More often than not, as the fiscal cliff vote reminds us, Republicans have been complicit in our ongoing fiscal demise. Democrats and Republicans can both agree that our debt is our greatest threat. But every time they have the opportunity to do something about it, both parties simply agree to continue adding to that debt.

But there is a small resistance to this insanity, represented by most of the Republicans who voted against the fiscal cliff bill. Their philosophy is not complicated. In fact, it can be summed up in one word: No.

No to more taxes. No to more debt. No to more programs. When Democrats make excuses for why we need more government, real conservatives tell them no. When Republicans join Democrats in making excuses for more government, real conservatives tell them no.

Ronald Reagan’s favorite president Calvin Coolidge once said, “The greatest duty and opportunity of government is not to embark on any new ventures.” Barry Goldwater, Reagan’s political mentor and founder of the modern American conservative movement, wrote in 1960: “My aim is not to pass laws, but to repeal them.
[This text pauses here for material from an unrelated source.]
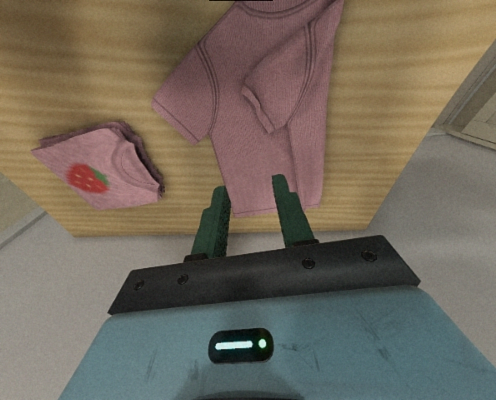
It is not to inaugurate new programs, but to cancel the old ones that do violence to the Constitution, or that have failed in their purpose, or that impose on the people an unwarranted financial burden.”

This is conservatism 101. What is needed more than anything else in Washington are real conservatives who understand what that term means and who have the ability to say “no” to more government. There are very few Republicans who understand this definition or have this ability.

But there are a few and they are needed — desperately. And Mark Sanford is one of them.